Pope's language seems as if it were laboriously formed by himself for his peculiar shape of mind, habits of thought, and style of poetry. Compared to all English before him, Pope's English is a new although a lesser language. He has so cut down, shorn, and trimmed the broad old oak of Shakspeare's speech, that it seems another tree altogether. Everything is so terse, so clear, so pointed, so elaborately easy, so monotonously brilliant, that you must pause to remember. "These are the very copulatives, diphthongs, and adjectives of Hooker, Milton, and Jeremy Taylor." The change at first is pleasant, and has been generally popular; but those who know and love our early authors, soon miss their deep organ-tones, their gnarled strength, their intricate but intense sweetness, their varied and voluminous music, their linked _chains_ of lightning, and feel the difference between the fabricator of clever lines and sparkling sentences, and the former of great passages and works. In keeping with his style is his versification, the incessant tinkling of a sheep-bell--sweet, small, monotonous--producing perfectly-melodious single lines, but no grand interwoven swells and well-proportioned masses of harmony. "Pope," says Hazlitt, "has turned Pegasus into a rocking-horse." The noble gallop of Dryden's verse is exchanged for a quick trot. And there is not even a point of comparison between his sweet sing-song, and the wavy, snow-like, spirit-like motion of Milton's loftier passages; or the gliding, pausing, fitful, river-like progress of Shakspeare's verse; or the fretted fury, and "torrent-rapture" of brave old Chapman in his translation of Homer; or the rich, long-drawn-out, slow-swimming, now soft-languishing, and now full-gushing melody of Spenser's "Faery Queen."--Yet, within his own sphere, Pope was, as Scott calls him, a "Deacon of his craft;" he aimed at, and secured, correctness and elegance; his part is not the highest, but in it he approaches absolute perfection; and with all his monotony of manner and versification, he is one of the most interesting of writers, and many find a greater luxury in reading his pages than those of any other poet. He is the _facile princeps_ of those poetical writers who have written for, and are so singularly appreciated by, the fastidious--that class who are more staggered by faults than delighted with beauties.
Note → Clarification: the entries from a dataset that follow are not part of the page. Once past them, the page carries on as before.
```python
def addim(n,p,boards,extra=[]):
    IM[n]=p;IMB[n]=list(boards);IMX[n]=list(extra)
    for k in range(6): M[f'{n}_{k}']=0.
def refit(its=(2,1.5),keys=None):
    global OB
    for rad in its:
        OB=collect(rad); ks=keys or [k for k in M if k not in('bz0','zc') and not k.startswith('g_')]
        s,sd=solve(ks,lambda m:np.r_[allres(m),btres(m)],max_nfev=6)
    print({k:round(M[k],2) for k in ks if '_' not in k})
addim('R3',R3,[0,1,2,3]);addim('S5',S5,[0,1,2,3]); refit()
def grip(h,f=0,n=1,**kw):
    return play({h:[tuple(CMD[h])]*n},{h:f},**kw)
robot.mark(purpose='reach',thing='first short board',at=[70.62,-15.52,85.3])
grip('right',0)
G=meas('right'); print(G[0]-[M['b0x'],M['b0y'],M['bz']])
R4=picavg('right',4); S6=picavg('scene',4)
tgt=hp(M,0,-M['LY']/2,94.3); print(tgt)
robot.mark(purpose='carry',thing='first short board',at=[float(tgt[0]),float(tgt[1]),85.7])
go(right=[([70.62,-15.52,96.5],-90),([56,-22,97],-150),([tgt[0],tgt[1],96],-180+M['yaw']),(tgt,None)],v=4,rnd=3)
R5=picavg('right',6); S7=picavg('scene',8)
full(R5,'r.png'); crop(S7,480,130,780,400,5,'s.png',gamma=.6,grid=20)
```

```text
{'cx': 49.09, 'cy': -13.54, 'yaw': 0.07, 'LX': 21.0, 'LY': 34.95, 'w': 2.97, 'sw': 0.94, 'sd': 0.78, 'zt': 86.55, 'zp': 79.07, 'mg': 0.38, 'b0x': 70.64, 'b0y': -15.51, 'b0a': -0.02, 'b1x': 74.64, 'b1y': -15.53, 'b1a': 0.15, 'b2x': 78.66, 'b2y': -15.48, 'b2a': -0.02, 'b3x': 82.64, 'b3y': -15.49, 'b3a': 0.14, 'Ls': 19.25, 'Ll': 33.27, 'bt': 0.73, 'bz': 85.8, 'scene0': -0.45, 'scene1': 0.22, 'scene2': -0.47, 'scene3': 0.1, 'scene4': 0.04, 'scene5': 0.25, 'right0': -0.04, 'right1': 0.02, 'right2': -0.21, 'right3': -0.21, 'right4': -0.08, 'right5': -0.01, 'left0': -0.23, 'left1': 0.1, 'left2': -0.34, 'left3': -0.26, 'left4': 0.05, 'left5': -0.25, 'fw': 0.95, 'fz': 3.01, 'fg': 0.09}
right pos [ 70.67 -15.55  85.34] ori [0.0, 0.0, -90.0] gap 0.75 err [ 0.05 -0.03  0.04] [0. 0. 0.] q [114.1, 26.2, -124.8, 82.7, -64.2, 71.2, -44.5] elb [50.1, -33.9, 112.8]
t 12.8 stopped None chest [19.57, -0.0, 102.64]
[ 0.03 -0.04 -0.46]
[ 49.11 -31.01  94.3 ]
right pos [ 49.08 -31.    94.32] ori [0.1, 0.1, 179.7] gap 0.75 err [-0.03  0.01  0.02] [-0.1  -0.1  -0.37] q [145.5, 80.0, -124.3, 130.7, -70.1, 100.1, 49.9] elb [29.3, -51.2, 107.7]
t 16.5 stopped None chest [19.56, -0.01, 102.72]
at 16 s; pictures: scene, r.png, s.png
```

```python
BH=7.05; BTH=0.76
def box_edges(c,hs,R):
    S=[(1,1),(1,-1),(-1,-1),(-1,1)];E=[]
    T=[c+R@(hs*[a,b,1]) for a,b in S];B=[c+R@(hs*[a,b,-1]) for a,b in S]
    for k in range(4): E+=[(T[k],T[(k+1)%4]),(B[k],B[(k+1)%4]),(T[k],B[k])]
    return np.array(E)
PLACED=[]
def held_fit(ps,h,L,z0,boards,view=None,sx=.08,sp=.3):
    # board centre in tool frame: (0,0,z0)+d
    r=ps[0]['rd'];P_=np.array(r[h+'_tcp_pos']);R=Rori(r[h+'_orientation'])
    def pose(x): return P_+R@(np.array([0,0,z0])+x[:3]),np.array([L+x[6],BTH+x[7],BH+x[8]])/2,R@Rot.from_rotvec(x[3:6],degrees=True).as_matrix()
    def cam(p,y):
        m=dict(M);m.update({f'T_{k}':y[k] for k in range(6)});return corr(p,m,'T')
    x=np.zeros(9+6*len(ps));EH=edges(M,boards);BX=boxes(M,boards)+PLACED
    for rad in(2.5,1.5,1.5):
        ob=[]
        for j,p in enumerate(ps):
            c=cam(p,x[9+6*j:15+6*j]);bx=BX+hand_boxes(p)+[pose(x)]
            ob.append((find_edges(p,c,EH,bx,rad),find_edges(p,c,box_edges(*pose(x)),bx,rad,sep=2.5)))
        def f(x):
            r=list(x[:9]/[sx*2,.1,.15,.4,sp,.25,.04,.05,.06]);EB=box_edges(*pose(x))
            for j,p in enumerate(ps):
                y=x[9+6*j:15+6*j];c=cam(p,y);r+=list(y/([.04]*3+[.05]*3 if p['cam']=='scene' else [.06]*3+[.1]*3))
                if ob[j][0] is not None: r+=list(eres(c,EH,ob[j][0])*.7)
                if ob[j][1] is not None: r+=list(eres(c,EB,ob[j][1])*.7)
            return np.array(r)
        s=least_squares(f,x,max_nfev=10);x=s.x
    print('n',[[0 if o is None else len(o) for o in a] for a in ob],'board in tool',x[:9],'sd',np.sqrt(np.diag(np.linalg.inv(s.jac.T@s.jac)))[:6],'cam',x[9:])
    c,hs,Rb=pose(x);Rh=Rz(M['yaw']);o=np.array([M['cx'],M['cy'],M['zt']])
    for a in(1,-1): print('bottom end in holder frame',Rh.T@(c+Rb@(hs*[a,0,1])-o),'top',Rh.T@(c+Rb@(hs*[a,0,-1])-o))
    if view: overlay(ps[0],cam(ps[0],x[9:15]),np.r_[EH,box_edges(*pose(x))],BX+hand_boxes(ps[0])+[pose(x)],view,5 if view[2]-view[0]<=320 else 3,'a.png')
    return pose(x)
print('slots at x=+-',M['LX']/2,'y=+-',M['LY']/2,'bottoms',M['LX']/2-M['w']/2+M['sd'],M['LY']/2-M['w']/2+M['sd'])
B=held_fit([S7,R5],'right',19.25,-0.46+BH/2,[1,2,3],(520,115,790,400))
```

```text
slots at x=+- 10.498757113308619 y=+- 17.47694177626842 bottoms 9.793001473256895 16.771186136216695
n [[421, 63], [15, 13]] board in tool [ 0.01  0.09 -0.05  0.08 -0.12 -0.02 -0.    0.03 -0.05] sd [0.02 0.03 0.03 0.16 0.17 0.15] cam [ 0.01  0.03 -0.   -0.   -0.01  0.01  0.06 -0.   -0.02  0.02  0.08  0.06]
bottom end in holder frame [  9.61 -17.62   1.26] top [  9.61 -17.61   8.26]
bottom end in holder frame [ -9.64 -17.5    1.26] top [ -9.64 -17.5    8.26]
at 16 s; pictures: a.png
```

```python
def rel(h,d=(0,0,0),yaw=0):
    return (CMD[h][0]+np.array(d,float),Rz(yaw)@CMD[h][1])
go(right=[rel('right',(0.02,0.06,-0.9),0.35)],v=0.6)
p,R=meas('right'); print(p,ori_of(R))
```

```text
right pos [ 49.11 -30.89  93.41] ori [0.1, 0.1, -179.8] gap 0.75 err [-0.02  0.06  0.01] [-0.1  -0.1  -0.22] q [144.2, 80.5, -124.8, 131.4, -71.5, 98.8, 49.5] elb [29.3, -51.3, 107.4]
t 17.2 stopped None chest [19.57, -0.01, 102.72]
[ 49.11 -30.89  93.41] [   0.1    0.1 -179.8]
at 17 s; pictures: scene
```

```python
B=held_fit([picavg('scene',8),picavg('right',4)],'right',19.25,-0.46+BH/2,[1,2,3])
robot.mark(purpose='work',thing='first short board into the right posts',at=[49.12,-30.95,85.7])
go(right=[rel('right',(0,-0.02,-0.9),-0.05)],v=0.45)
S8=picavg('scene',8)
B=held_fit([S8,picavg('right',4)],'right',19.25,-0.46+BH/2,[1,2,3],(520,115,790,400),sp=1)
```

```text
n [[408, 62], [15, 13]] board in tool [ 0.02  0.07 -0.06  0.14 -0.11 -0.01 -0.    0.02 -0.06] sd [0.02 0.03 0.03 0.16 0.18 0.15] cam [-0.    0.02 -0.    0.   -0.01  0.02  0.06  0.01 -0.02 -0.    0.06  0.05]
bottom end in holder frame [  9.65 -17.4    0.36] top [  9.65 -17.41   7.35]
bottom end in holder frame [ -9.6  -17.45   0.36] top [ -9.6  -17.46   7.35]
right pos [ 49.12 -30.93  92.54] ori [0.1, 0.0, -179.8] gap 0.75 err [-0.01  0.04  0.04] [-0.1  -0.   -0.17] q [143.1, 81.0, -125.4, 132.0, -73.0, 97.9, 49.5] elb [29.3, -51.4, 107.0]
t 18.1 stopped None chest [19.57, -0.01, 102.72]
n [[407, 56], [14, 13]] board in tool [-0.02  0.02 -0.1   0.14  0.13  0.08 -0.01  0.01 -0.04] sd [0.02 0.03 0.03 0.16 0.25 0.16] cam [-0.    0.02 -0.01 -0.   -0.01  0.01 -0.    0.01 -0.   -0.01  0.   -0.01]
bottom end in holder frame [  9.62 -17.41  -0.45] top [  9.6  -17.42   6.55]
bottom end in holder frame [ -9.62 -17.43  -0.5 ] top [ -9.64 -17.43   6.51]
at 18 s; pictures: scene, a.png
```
Our glance at his individual works must be brief and cursory. His "Ode to Solitude" is the most simple and natural thing he ever wrote, and in it he seems to say to nature, "Vale, longum vale." His "Pastorals" have an unnatural and luscious sweetness. He has sugared his milk; it is not, as it ought to be, warm from the cow, and fresh as the clover. How different his "Rural Life" from the rude, rough pictures of Theocritus, and the delightfully true and genial pages of the "Gentle Shepherd!" His "Windsor Forest" is an elegant accumulation of sweet sonnets and pleasant images, but the freshness of the dew is not resting on every bud and blade. No shadowy forms are seen retiring amidst the glades of the forest; no Uriels seem descending on the sudden slips of afternoon sunshine which pierce athwart the green or brown masses of foliage; and you cannot say of his descriptions that

"Visions, as poetic eyes avow, Hang on each leaf and cling to every bough."

Shelley studied the scenery of his fine poem, "Alastor," in the same shades with Pope; but he had, like Jonathan of old, touched his lips with a rod dipped in poetic honey, and his "eyes were enlightened" to see sights of beauty and mystery which to the other are denied. Keats could have comprised all the poetry of "Windsor Forest" into one sonnet or line; indeed, has he not done so, where, describing his soul following the note of the nightingale into the far depths of the woods, where she is pouring out her heart in song, he says--

"And with thee fade away into the forest dim?"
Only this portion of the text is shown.